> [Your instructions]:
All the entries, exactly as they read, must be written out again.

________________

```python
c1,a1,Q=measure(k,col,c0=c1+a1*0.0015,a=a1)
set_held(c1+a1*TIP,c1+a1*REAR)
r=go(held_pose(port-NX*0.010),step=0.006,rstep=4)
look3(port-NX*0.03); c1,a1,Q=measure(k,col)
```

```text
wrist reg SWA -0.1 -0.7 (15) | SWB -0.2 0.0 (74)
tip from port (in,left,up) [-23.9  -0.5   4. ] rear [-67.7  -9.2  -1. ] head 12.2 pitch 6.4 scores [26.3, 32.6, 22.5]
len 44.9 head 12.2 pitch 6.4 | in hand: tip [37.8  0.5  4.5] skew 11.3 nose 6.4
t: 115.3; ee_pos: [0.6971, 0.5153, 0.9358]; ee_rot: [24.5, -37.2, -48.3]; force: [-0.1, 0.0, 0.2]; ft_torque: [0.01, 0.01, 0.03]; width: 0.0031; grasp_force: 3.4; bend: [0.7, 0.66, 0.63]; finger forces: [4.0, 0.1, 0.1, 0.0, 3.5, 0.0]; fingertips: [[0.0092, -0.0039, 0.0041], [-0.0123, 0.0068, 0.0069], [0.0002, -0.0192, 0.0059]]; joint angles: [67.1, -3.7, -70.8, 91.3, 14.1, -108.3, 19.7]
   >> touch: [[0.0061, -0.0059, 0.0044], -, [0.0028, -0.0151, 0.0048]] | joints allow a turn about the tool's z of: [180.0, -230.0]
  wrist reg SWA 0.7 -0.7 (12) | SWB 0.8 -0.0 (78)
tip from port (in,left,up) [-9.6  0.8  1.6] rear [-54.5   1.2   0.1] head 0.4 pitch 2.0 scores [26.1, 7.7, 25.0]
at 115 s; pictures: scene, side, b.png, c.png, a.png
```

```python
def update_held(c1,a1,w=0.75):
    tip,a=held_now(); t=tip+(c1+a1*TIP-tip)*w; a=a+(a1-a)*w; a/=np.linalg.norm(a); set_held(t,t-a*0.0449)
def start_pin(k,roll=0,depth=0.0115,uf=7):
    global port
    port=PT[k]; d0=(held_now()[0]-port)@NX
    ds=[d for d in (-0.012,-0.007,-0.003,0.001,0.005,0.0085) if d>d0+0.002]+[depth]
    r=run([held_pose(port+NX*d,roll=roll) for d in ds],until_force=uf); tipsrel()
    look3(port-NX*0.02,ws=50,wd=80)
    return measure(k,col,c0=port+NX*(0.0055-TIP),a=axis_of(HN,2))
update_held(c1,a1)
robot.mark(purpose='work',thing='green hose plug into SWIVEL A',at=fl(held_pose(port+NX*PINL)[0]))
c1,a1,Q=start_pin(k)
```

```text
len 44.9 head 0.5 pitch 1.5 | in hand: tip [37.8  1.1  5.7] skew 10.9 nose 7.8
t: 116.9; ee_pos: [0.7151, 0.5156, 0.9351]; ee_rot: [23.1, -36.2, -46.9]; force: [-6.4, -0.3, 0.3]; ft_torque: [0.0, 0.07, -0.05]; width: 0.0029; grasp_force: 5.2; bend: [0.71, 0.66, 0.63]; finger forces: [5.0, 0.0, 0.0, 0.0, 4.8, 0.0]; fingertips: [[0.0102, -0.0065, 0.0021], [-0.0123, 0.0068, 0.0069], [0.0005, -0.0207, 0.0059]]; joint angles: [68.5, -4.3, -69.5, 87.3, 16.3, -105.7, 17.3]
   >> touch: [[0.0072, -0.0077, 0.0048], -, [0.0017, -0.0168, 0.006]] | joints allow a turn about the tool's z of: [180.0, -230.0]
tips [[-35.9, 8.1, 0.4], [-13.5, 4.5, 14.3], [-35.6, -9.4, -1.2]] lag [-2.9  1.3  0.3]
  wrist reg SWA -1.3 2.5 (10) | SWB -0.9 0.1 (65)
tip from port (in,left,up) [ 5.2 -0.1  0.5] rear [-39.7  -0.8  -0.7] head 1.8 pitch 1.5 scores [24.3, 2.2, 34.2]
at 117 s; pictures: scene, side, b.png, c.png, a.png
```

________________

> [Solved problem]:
```python
c1,a1,Q=measure(k,col,c0=c1+a1*0.0015,a=a1)
set_held(c1+a1*TIP,c1+a1*REAR)
r=go(held_pose(port-NX*0.010),step=0.006,rstep=4)
look3(port-NX*0.03); c1,a1,Q=measure(k,col)
```

```text
wrist reg SWA -0.1 -0.7 (15) | SWB -0.2 0.0 (74)
tip from port (in,left,up) [-23.9  -0.5   4. ] rear [-67.7  -9.2  -1. ] head 12.2 pitch 6.4 scores [26.3, 32.6, 22.5]
len 44.9 head 12.2 pitch 6.4 | in hand: tip [37.8  0.5  4.5] skew 11.3 nose 6.4
t: 115.3; ee_pos: [0.6971, 0.5153, 0.9358]; ee_rot: [24.5, -37.2, -48.3]; force: [-0.1, 0.0, 0.2]; ft_torque: [0.01, 0.01, 0.03]; width: 0.0031; grasp_force: 3.4; bend: [0.7, 0.66, 0.63]; finger forces: [4.0, 0.1, 0.1, 0.0, 3.5, 0.0]; fingertips: [[0.0092, -0.0039, 0.0041], [-0.0123, 0.0068, 0.0069], [0.0002, -0.0192, 0.0059]]; joint angles: [67.1, -3.7, -70.8, 91.3, 14.1, -108.3, 19.7]
   >> touch: [[0.0061, -0.0059, 0.0044], -, [0.0028, -0.0151, 0.0048]] | joints allow a turn about the tool's z of: [180.0, -230.0]
  wrist reg SWA 0.7 -0.7 (12) | SWB 0.8 -0.0 (78)
tip from port (in,left,up) [-9.6  0.8  1.6] rear [-54.5   1.2   0.1] head 0.4 pitch 2.0 scores [26.1, 7.7, 25.0]
at 115 s; pictures: scene, side, b.png, c.png, a.png
```

```python
def update_held(c1,a1,w=0.75):
    tip,a=held_now(); t=tip+(c1+a1*TIP-tip)*w; a=a+(a1-a)*w; a/=np.linalg.norm(a); set_held(t,t-a*0.0449)
def start_pin(k,roll=0,depth=0.0115,uf=7):
    global port
    port=PT[k]; d0=(held_now()[0]-port)@NX
    ds=[d for d in (-0.012,-0.007,-0.003,0.001,0.005,0.0085) if d>d0+0.002]+[depth]
    r=run([held_pose(port+NX*d,roll=roll) for d in ds],until_force=uf); tipsrel()
    look3(port-NX*0.02,ws=50,wd=80)
    return measure(k,col,c0=port+NX*(0.0055-TIP),a=axis_of(HN,2))
update_held(c1,a1)
robot.mark(purpose='work',thing='green hose plug into SWIVEL A',at=fl(held_pose(port+NX*PINL)[0]))
c1,a1,Q=start_pin(k)
```

```text
len 44.9 head 0.5 pitch 1.5 | in hand: tip [37.8  1.1  5.7] skew 10.9 nose 7.8
t: 116.9; ee_pos: [0.7151, 0.5156, 0.9351]; ee_rot: [23.1, -36.2, -46.9]; force: [-6.4, -0.3, 0.3]; ft_torque: [0.0, 0.07, -0.05]; width: 0.0029; grasp_force: 5.2; bend: [0.71, 0.66, 0.63]; finger forces: [5.0, 0.0, 0.0, 0.0, 4.8, 0.0]; fingertips: [[0.0102, -0.0065, 0.0021], [-0.0123, 0.0068, 0.0069], [0.0005, -0.0207, 0.0059]]; joint angles: [68.5, -4.3, -69.5, 87.3, 16.3, -105.7, 17.3]
   >> touch: [[0.0072, -0.0077, 0.0048], -, [0.0017, -0.0168, 0.006]] | joints allow a turn about the tool's z of: [180.0, -230.0]
tips [[-35.9, 8.1, 0.4], [-13.5, 4.5, 14.3], [-35.6, -9.4, -1.2]] lag [-2.9  1.3  0.3]
  wrist reg SWA -1.3 2.5 (10) | SWB -0.9 0.1 (65)
tip from port (in,left,up) [ 5.2 -0.1  0.5] rear [-39.7  -0.8  -0.7] head 1.8 pitch 1.5 scores [24.3, 2.2, 34.2]
at 117 s; pictures: scene, side, b.png, c.png, a.png
```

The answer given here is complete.